The Navy’s first MQ-4C Triton unmanned aircraft built by Northrop Grumman Corp.‘s division in Rancho Bernardo on Thursday completed a cross-country flight from California to Maryland.

The aircraft flew 11 hours from the Northrop Grumman’s facility in Palmdale to Naval Air Station Patuxent River to start its next phase of testing, moving the program closer toward operational status.

During the flight, the aircraft was controlled from a ground station in Palmdale, which served as the forward operating base, and a Navy System Integration Lab at Patuxent River, which served as the main operating base.

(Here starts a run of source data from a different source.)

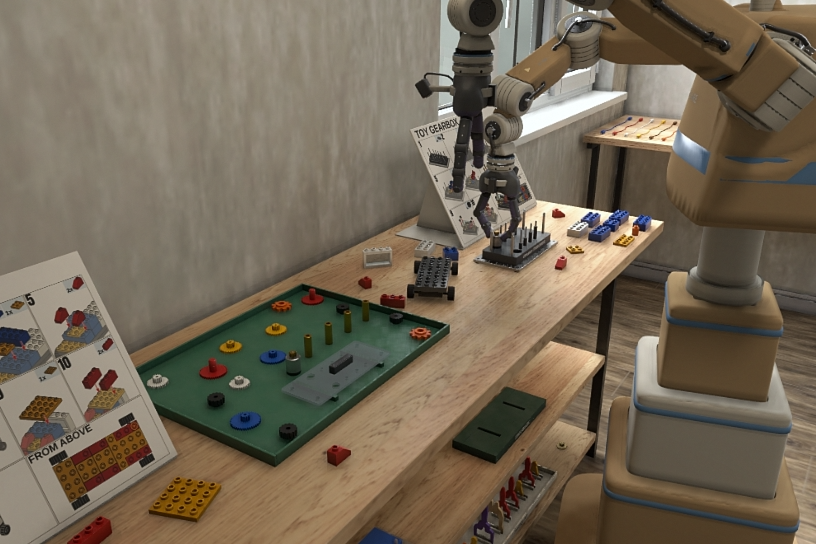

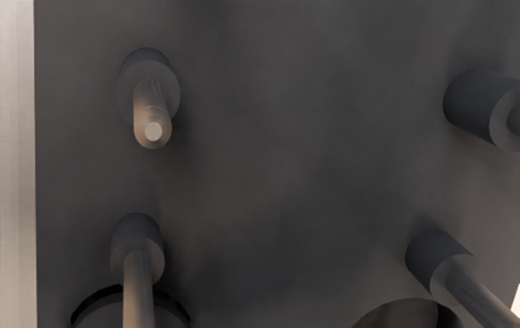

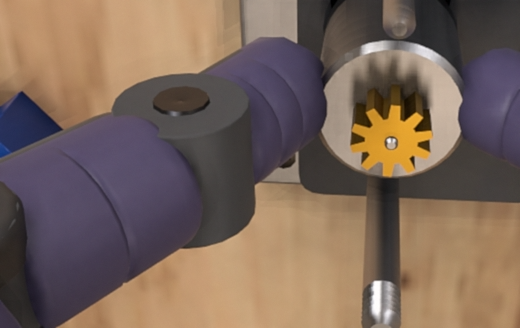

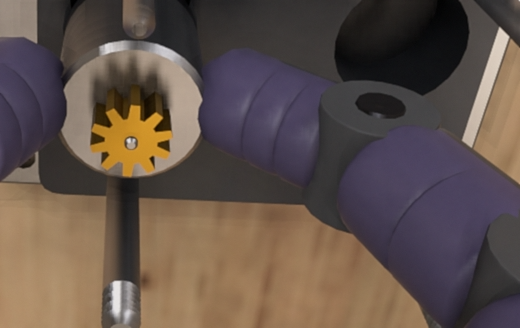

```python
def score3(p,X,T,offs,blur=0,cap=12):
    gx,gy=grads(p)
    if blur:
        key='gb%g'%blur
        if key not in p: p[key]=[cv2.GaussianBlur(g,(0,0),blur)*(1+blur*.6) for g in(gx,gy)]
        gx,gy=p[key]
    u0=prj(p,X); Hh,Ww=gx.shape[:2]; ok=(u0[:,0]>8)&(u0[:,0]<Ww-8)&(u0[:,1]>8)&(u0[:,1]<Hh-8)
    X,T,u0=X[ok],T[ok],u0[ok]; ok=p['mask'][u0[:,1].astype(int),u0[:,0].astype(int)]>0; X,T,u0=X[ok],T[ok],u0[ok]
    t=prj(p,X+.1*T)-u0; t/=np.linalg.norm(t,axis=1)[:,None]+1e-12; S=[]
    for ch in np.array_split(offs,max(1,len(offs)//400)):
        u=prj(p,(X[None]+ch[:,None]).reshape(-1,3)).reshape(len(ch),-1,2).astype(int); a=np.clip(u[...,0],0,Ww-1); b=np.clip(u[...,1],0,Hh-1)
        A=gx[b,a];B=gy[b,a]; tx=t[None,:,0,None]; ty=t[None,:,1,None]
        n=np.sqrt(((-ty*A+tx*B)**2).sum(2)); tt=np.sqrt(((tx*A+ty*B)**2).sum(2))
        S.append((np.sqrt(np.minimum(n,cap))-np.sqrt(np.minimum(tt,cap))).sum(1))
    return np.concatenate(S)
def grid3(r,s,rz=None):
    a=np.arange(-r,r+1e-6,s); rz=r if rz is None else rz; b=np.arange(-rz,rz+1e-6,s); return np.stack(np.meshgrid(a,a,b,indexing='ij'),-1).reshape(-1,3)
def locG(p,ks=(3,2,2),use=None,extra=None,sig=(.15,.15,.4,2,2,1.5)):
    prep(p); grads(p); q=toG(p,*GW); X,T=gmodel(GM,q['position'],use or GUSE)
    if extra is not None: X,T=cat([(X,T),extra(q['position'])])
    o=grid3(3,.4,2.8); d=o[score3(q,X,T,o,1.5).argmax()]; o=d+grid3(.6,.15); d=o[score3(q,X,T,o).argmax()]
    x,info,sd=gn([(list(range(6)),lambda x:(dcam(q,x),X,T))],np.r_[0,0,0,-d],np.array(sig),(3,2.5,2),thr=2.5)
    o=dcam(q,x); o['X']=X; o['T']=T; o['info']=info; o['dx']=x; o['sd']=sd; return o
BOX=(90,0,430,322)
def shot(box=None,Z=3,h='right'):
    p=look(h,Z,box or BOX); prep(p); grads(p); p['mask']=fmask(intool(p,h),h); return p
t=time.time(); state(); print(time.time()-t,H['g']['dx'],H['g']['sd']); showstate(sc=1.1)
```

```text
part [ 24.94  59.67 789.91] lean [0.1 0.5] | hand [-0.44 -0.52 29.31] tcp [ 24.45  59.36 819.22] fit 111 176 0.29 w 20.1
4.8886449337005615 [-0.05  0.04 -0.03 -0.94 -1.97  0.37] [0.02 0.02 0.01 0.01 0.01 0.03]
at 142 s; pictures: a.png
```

“Triton is the Navy’s largest, most advanced unmanned maritime surveillance system to cross such a distance,” said Mike Mackey, Triton program director. “The successful flight was the result of a Navy/Northrop Grumman team effort, from finishing a major software package to managing equipment inspections.”

Over the next few weeks, two other Tritons, one of which is a demonstration aircraft owned by Northrop Grumman, will also fly to Patuxent River. Both will be used during system development and demonstration tests.

Triton is specifically designed for maritime missions of up to 24 hours. It can fly at altitudes higher than 10 miles, allowing for coverage of 1 million square nautical miles of ocean, in a single mission.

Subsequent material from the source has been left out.